The world knows a lot about us, and in ways removed from specific military actions. Their elites come here, and increasingly their middle class. They know our unemployment problem—it’s not a secret. They take the train from New York to Washington and see the abandoned factories. They know about our budget problems, they know who holds our bonds. They read about the kids who are bored so they killed the visiting Australian baseball player, and the kids so bored they killed a World War II veteran. They read about the state legislator who became a hero for defending late-term abortions—they see the fawning interviews. They go home with the story of the guy who spent his time watching violent videos and then, amazingly, acted out his visions of violence at the Washington Navy Yard. They notice our mass killings are no more than two-day stories.
And of course it isn’t only “the world” that sees this—Americans see it. And they are worried about their country. Deep down they, too, wonder if we are still a great nation or will be able to remain one. They think our economy is in a shambles and our government incapable, at the moment, of creating the conditions that will allow it to come back.
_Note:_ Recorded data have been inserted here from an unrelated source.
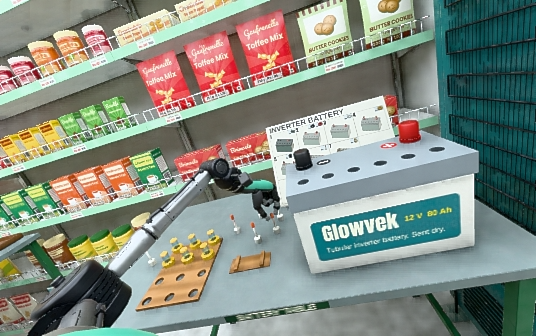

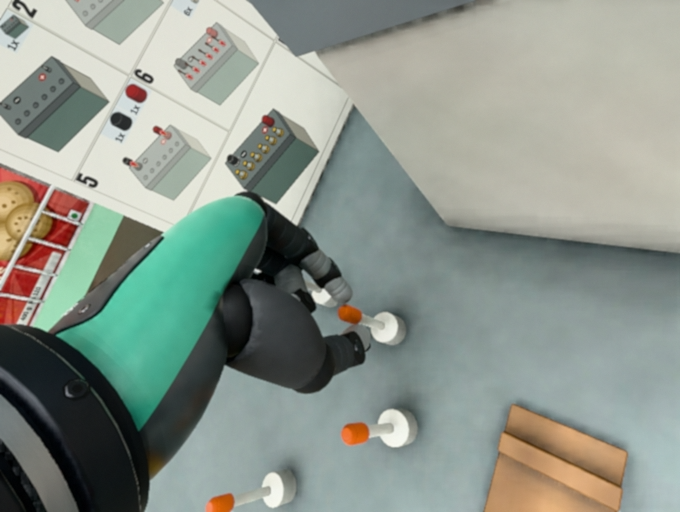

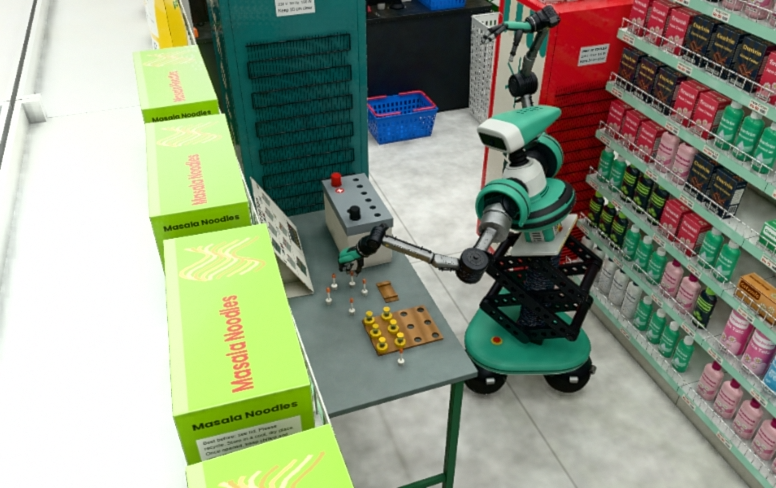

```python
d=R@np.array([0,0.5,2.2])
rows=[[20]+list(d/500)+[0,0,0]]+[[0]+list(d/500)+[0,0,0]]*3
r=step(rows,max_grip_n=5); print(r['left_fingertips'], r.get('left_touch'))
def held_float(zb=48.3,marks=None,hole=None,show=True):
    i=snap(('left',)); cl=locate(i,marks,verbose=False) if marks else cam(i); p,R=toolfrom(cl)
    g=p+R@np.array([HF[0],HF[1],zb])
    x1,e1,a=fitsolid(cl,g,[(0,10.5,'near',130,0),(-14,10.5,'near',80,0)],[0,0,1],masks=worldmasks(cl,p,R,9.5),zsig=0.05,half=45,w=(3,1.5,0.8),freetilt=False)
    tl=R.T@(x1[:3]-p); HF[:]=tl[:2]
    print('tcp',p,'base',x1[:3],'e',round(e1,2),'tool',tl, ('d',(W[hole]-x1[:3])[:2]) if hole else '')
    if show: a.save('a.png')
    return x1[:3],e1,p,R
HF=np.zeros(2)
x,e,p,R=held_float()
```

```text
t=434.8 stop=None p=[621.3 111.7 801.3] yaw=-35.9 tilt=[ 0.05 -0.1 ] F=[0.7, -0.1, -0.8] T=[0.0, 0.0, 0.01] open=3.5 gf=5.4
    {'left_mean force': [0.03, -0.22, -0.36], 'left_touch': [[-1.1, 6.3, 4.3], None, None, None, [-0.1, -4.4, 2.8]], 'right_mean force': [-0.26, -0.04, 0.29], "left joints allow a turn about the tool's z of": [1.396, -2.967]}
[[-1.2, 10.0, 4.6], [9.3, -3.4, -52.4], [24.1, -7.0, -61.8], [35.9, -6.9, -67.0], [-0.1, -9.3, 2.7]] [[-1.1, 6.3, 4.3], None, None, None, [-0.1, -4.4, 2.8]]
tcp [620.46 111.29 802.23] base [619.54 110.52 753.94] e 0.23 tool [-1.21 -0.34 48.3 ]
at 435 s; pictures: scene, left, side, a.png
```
They fear our culture is rotting our children’s heads.
And so, asked to support a strike that could spark a response that could start a real war they say no, not now and not in Chinatown. But this is not a turning inward, it is not about fortress America. They do not think they are protecting an unsullied beacon of light from the machinations and manipulations of the cynical Old World. They have fewer illusions than their policy makers do!
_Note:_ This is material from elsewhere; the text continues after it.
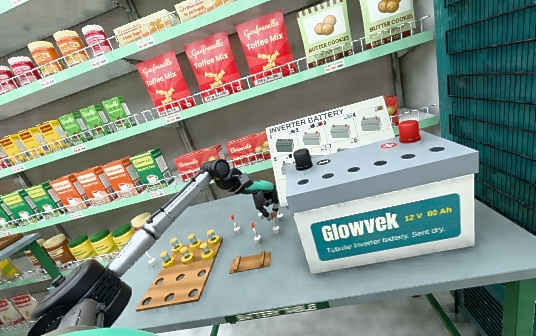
They are not “armchair isolationists.” If you’ve ever taken a walk in one of our cities or suburbs—if you’ve ever taken a walk in America—you know we have all the people in the world here. You can barely get them off the phone back home with Islamabad, Galway and Lagos. Longtime Americans deal every day, in the office and the neighborhood, with immigrants and others from every culture and country. And so many of the new Americans are trying desperately to adhere to America, to find reasons to adhere. They are not unaware of the larger world. They came from the larger world. They’re trying to love where they are.
They know this place is in need of help and attention. They care about it. That impulse should be encouraged and lauded, not denigrated as narrow-minded or backward. They’re trying to be practical. They’re Americans trying to take stock in their nation and concluding: “We have got to get ourselves in order, we have got to turn our attention to getting stronger. Then we will be fully credible in the world.”
What I am saying is that the old, Washington definition of credibility, which involves the projection of force in pursuit of ends it thinks necessary, and the American people’s definition of credibility, which is to become stronger and allow the world, and the young, to understand you are getting stronger, are at variance. And that will have implications down the road.
The public’s sense of U.S. credibility, and how it is best secured and projected, probably began to vary more broadly from Washington’s when the Great Recession hit home, five years ago this week.
Political leaders have got to start twigging on to this. It’s not as if it just happened. They can argue for any foreign military action they think necessary, but the American people will not be of a mind to support it until they think someone is really trying to clean up America.
A diplomat might say, “But the world will not go on vacation while America gets its act together!” True enough, and that fact will demand real shrewdness from America’s leaders, who in the past few weeks got quite a lesson in how Americans on the ground view American priorities.